SI, il controllo giurisdizionale è ammissibile, ma “entro i ristretti limiti entro cui atti a forte tasso di discrezionalità si prestino ad essere sindacati nell’ambito della generale giurisdizione di legittimità del giudice amministrativo prevista dall’art. 7, comma 1, cod. proc. amm.” (Cons. Stato, n. 3871 del 2017, cit.). In tale contesto, nel tracciare il portato di siffatto sindacato giurisdizionale spettante al giudice amministrativo, s’è affermato peraltro chiaramente che “per quanto ampia possa presentarsi negli atti in esame la discrezionalità amministrativa, quest’ultima rimane sempre vincolata dal necessario perseguimento delle finalità pubbliche e dal fondamento sostanziale del potere amministrativo consistente nell’impossibilità di utilizzare lo stesso per fini diversi da quelli che ne giustificano l’attribuzione” (Cons. Stato, n. 3871 del 2017, cit.); per questo, è ben sindacabile, rispetto a tali tipologie di atti, il vizio di eccesso di potere “nelle particolari figure sintomatiche dell’inadeguatezza del procedimento istruttorio, illogicità, contraddittorietà, ingiustizia manifesta, arbitrarietà, irragionevolezza della scelta adottata o mancanza di motivazione”, essendo il sindacato giurisdizionale precluso rispetto alle (ben diverse) ipotesi di “diretta e concreta valutazione dell’opportunità e convenienza dell’atto, ovvero [di sostituzione de] la volontà dell’organo giudicante […] a quella dell’Amministrazione, così esercitando una giurisdizione di merito in situazioni che avrebbero potuto dare ingresso soltanto a una giurisdizione di legittimità (dunque, all’esercizio di poteri cognitivi e non anche esecutivi) o esclusiva o che comunque ad essa non avrebbero potuto dare ingresso” (Cons. Stato, n. 936 del 2021, cit.; cfr. anche Id., V, 17 gennaio 2023, n. 583 in ordine agli obblighi motivazionali).
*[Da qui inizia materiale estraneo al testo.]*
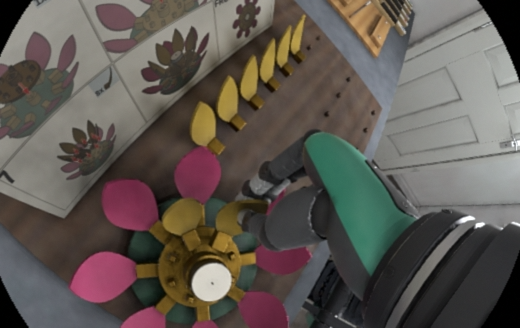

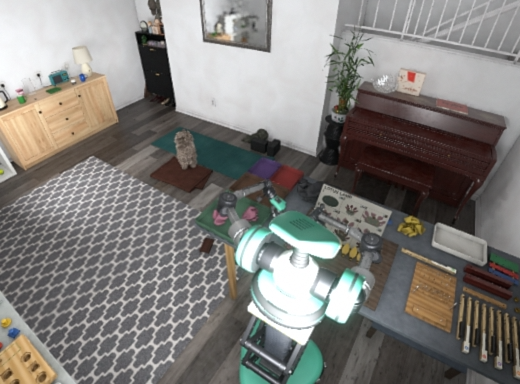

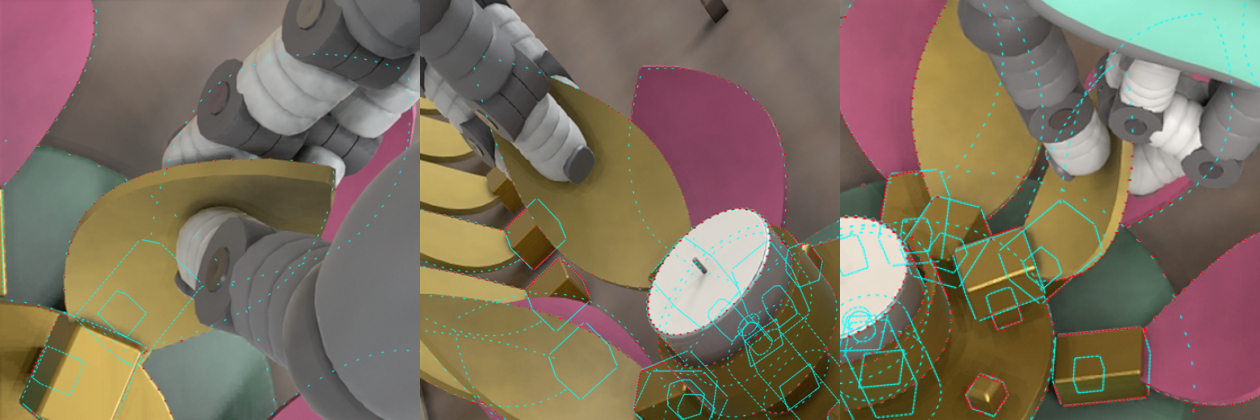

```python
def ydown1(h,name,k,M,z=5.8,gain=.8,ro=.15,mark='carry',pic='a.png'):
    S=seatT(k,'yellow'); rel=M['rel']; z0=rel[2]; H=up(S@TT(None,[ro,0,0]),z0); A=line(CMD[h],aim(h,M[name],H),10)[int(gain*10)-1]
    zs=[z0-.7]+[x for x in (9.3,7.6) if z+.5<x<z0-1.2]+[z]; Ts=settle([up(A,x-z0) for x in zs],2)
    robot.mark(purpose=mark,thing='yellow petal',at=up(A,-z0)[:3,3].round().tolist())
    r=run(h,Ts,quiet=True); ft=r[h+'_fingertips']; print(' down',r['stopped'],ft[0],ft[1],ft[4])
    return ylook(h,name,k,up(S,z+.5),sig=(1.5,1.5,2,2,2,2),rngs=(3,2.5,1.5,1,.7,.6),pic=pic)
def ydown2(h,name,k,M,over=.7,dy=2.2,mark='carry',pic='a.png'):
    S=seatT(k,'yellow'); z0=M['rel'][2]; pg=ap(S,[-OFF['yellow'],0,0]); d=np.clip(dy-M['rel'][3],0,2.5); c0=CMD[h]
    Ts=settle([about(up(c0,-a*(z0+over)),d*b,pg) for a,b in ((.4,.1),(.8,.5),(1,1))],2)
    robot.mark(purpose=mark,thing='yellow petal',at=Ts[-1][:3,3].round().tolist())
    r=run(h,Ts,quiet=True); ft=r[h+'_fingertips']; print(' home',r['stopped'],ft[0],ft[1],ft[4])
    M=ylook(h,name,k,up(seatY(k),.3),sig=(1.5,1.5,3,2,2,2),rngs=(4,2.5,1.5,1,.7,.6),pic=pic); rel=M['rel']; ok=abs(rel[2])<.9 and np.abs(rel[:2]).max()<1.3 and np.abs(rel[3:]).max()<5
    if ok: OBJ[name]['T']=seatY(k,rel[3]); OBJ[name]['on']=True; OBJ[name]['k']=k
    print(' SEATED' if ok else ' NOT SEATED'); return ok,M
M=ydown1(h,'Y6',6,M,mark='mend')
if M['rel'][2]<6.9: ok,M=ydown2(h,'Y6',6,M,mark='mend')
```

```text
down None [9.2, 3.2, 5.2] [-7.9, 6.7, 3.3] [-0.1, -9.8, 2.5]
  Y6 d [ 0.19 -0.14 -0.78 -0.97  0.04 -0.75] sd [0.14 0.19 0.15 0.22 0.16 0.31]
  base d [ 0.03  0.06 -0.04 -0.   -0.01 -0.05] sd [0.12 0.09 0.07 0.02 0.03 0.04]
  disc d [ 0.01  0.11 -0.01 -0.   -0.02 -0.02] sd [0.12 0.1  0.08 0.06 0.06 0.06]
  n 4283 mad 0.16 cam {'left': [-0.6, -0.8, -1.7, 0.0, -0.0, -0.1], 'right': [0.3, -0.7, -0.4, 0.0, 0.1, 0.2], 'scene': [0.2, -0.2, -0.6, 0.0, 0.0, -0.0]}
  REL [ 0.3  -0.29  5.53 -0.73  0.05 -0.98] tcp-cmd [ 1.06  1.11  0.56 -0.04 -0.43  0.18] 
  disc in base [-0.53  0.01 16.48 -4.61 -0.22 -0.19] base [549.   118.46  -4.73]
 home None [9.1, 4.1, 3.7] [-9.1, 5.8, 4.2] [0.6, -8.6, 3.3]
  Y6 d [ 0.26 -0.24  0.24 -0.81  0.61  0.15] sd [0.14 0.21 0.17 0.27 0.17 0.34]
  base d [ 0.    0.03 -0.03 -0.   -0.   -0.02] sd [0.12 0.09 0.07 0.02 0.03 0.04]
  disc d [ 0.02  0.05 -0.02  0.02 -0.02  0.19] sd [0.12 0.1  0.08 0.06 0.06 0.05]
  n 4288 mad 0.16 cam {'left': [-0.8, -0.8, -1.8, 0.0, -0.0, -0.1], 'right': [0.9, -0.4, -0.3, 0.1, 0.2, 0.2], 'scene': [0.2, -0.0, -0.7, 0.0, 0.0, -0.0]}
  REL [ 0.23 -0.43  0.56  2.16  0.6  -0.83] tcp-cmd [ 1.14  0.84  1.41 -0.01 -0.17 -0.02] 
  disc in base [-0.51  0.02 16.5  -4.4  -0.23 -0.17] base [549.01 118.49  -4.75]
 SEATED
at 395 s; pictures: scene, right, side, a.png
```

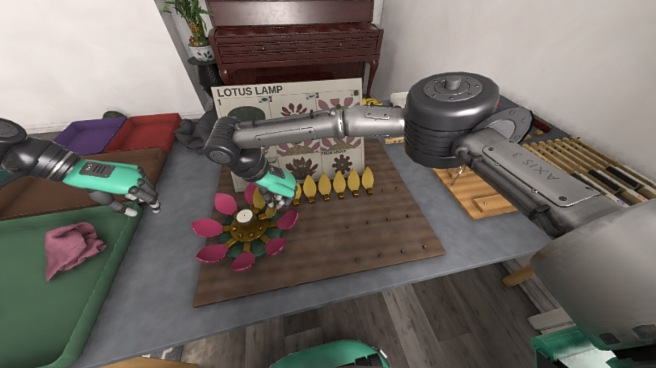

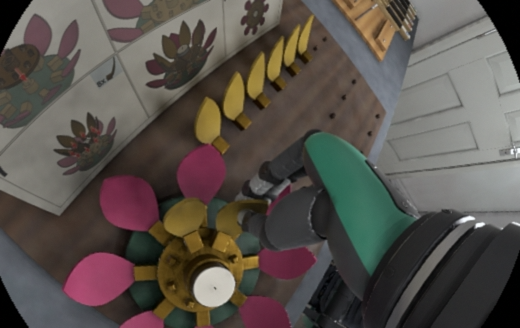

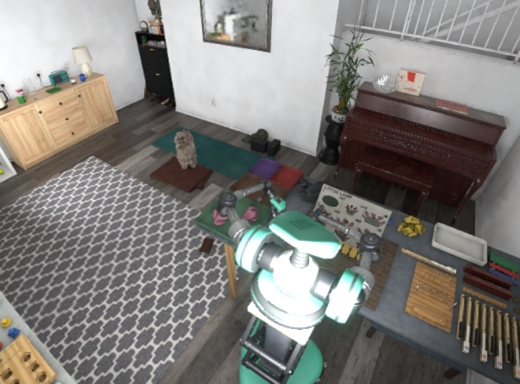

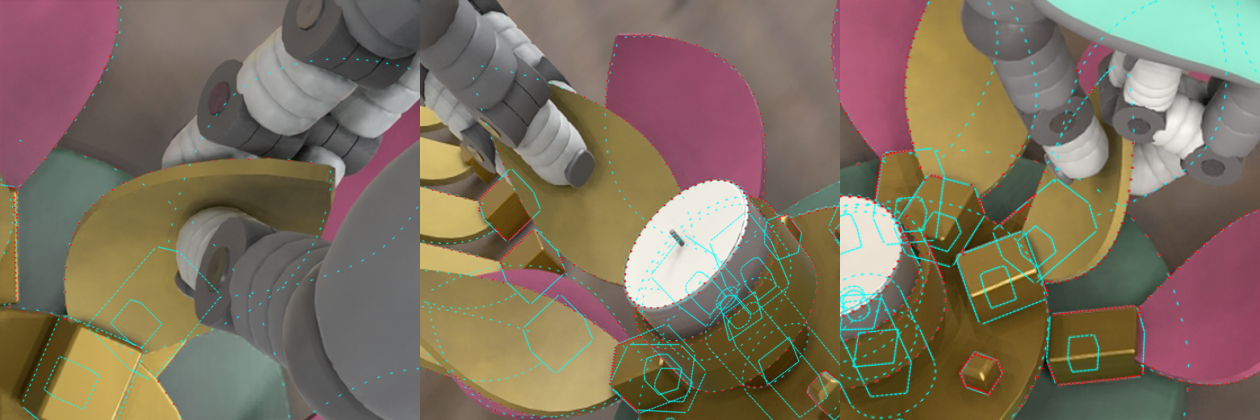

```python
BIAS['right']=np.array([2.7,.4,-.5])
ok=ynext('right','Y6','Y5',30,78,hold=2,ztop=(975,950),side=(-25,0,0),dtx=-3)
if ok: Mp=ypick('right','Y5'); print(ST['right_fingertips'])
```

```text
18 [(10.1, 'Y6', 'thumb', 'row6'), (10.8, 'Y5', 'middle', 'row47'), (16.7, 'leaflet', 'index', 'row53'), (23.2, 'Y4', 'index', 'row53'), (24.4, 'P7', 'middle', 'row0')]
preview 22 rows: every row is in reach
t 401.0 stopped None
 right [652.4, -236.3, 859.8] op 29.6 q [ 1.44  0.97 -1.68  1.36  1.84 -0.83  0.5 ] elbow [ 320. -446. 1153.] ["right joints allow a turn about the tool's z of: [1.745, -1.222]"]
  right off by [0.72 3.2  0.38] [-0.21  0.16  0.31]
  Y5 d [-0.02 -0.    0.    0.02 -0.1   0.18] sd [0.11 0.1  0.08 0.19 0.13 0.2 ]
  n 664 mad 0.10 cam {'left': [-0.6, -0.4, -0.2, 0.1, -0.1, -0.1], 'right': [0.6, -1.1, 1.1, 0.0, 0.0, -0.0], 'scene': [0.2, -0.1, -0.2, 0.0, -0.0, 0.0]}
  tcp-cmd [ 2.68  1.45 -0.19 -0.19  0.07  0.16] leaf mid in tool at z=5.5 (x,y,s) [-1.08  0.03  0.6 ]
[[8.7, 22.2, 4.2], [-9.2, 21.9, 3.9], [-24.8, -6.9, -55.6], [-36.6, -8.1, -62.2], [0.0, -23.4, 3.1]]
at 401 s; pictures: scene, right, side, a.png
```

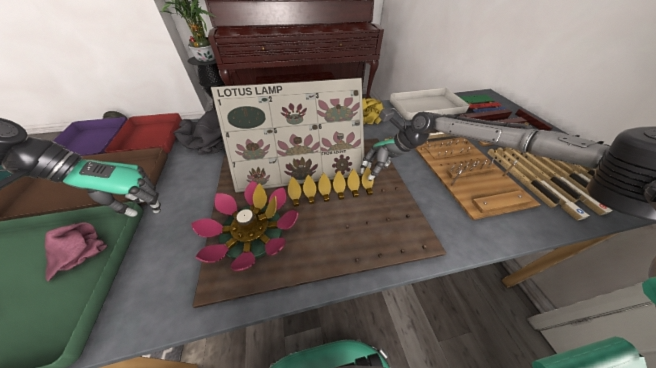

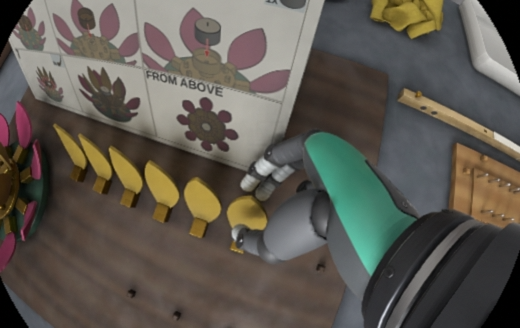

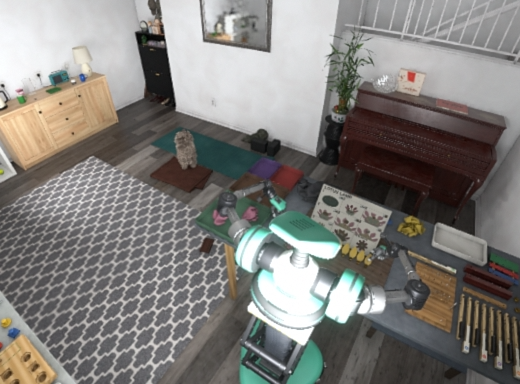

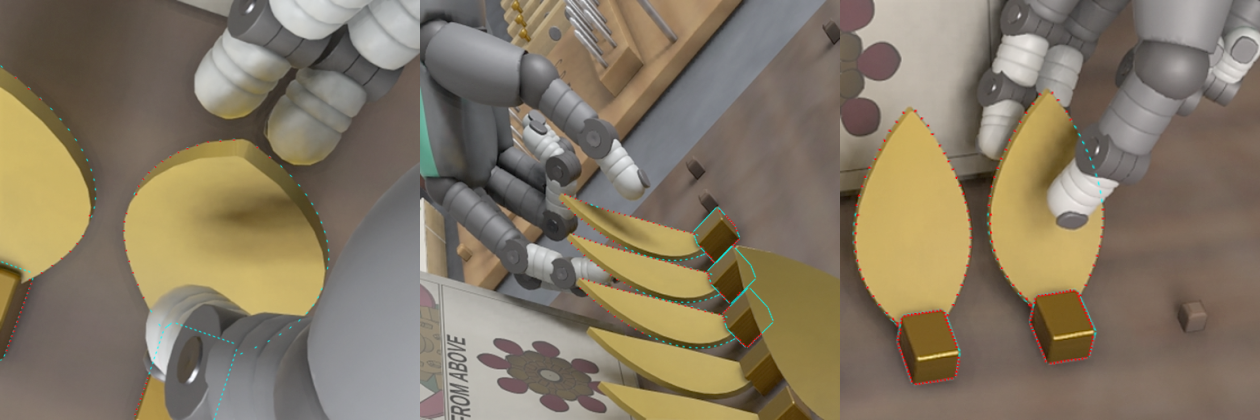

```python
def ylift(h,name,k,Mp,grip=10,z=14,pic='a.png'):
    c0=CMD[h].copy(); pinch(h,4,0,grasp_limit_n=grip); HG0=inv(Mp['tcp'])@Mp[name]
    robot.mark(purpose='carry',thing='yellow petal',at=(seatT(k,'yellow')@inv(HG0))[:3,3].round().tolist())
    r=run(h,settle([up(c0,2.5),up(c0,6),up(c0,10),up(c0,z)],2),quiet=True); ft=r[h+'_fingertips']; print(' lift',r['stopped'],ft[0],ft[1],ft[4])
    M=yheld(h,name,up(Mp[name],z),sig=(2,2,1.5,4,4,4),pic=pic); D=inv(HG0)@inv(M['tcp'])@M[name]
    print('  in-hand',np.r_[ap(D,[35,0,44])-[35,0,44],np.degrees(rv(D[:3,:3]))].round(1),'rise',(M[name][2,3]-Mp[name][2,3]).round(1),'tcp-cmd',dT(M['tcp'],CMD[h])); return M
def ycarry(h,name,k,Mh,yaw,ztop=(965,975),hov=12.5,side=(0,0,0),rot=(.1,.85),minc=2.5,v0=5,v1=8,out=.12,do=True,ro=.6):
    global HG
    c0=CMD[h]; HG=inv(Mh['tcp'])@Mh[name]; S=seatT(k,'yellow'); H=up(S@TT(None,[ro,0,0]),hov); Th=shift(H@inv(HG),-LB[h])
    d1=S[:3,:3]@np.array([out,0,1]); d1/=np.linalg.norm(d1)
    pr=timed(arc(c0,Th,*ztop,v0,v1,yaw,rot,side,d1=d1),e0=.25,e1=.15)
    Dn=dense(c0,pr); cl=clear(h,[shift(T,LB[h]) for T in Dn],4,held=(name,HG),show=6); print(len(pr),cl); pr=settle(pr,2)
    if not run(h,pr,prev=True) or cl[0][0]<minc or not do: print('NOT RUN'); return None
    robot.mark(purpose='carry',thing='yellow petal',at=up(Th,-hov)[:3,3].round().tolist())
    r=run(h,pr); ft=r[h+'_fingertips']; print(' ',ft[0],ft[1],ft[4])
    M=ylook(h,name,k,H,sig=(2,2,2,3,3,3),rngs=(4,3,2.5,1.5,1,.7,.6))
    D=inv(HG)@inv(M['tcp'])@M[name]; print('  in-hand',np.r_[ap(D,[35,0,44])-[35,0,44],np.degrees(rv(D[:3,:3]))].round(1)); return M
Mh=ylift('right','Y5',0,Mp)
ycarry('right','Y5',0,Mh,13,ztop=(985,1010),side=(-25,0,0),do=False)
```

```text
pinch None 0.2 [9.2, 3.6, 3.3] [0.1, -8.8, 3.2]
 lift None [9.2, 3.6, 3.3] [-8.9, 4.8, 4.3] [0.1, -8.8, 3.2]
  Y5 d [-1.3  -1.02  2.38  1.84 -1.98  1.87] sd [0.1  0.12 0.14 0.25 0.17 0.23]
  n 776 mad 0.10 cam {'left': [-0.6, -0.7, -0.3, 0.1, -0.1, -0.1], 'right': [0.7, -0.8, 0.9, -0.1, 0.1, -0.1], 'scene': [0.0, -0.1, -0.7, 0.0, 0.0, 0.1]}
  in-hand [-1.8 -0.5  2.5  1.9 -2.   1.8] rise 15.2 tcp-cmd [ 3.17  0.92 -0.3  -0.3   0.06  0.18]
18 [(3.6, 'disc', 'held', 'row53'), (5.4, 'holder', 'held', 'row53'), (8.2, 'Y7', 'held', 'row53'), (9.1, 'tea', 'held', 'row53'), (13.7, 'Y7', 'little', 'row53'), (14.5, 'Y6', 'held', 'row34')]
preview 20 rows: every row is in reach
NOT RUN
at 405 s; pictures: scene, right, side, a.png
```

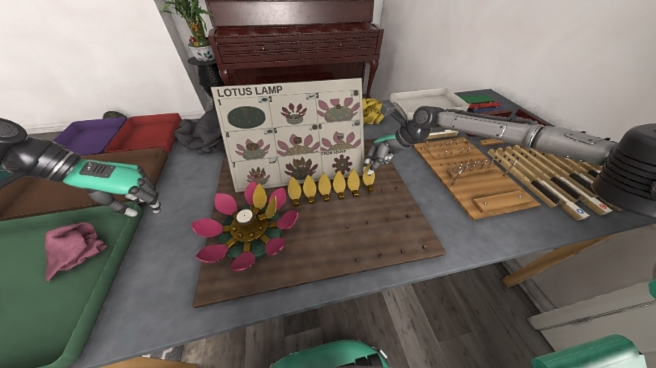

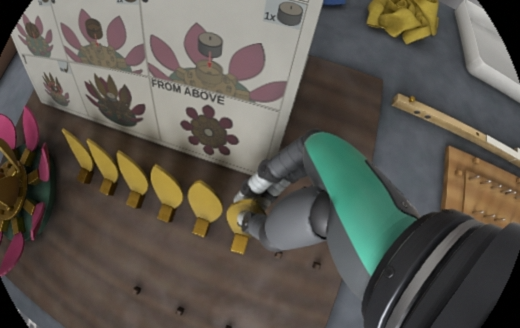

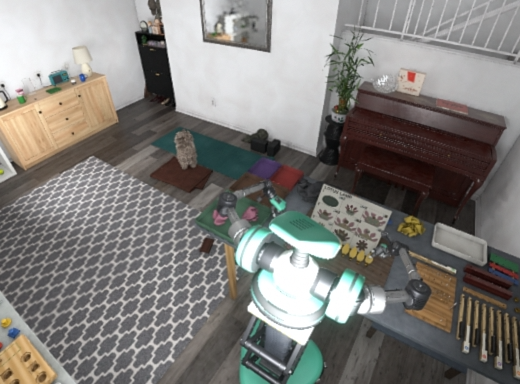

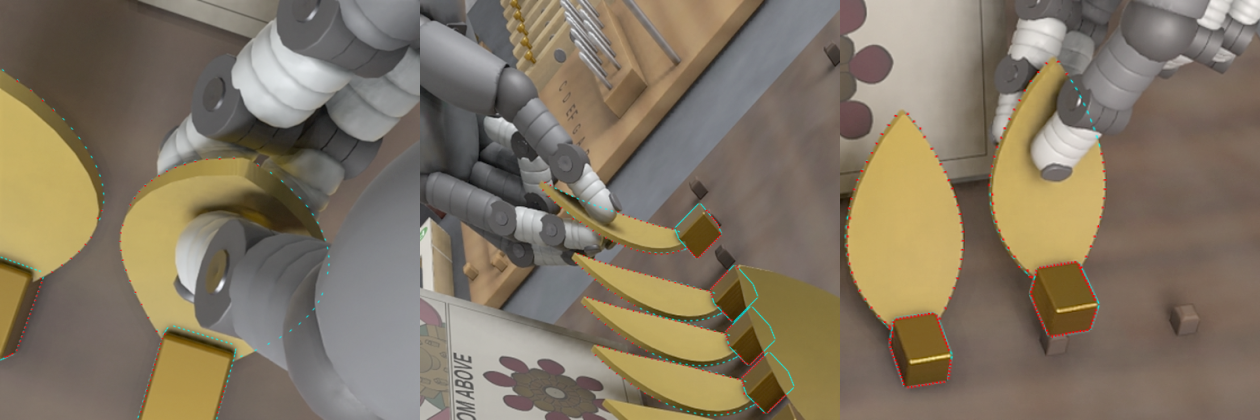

È possibile rinvenire una responsabilità extracontrattuale dell’Amministrazione in caso di provvedimento di revoca illegittimo?
SI. Considerata la natura dei vizi riscontrati nel caso di specie, espressivi di uno sviamento della funzione nei termini indicati ricavabile dalle stesse circostanze di fatto emerse, è ben dato riscontrare la colpa dell’amministrazione quale chiara negligenza nel proprio operato. Il danno riconosciuto dal giudice di primo grado è stato provocato al ricorrente direttamente e di per sé dall’impugnato provvedimento di revoca: la successiva nomina del nuovo Assessore e del Vicesindaco configura a ben vedere una nuova e distinta vicenda amministrativa che, seppure correlata, non può imporsi al ricorrente d’impugnare pena la perdita del diritto al risarcimento del danno (già ex se integralmente) provocatogli dall’atto illegittimo gravato.